Isso não significa dizer que tudo é bom no mundo do xamã. A má intenção de outrem é claramente identificada onde está presente. No entanto, o cerne da cura xamânica é o de equilíbrio e restaurar o relacionamento correto de todas as coisas. O xamã entende que é sábio e prático para a relação entre os reinos da matéria e do espírito, ter humildade e respeito. É ainda mais sábio quando se compreende que todas as coisas são literalmente ligadas ao trabalhar em conjunto com os poderes que estão dispostos a ajudar a trazer a harmonia que sustenta a vida. Esta conexão de todas as coisas, que é a raiz de nossa necessidade de restaurar o equilíbrio, pode ser a única explicação para os espíritos nos ajudarem. Quaisquer que sejam suas razões, eles entram em contato conosco, escolhem, iniciam e treinam os xamãs, para que estes possam nos ajudar.

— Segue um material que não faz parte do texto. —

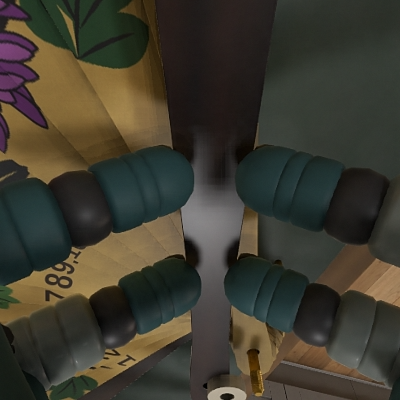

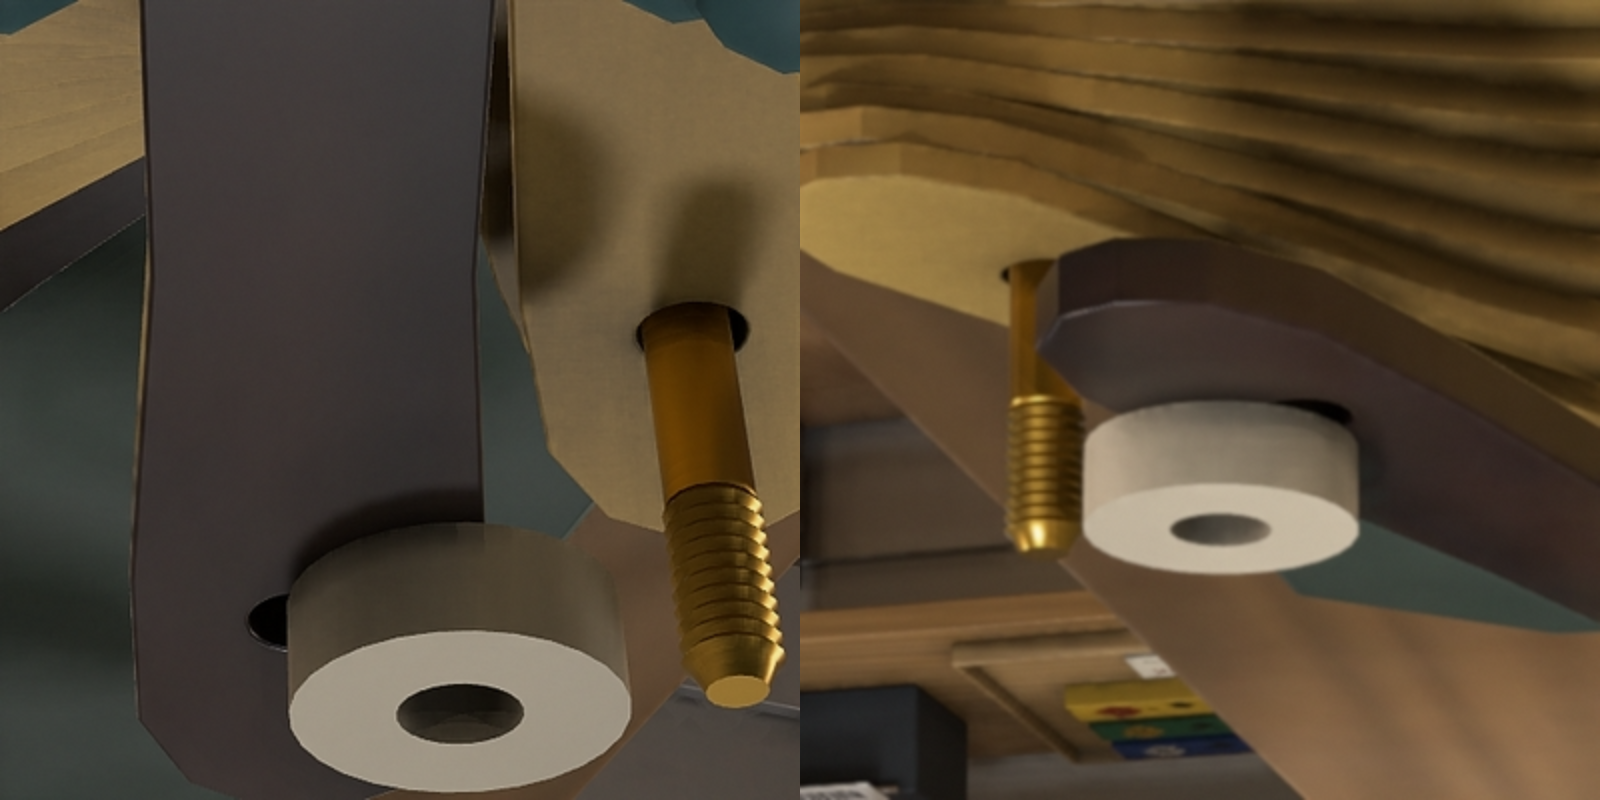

A relação entre o xamã e espírito não é idealizada, nem estabelecida em uma busca por iluminação ou ascensão pessoal. É uma relação prática que deve trabalhar aqui no reino dos vivos. O xamã deve ter a capacidade de entrar no tipo de relação necessária para fazer o trabalho e possui o poder pessoal necessário para manter-se nesse relacionamento. O xamã deve agir com o coração para sustentar a ação dentro do relacionamento e ter clareza de visão para entender quando a tarefa foi realizada. Se o xamã tem tudo isso, então seu relacionamento com o espírito permite que ele faça o que tem que ser feito sem a intervenção do seu aliado. É através dessa relação de trabalho prático com o espírito que os xamãs realizam milagres cotidianos.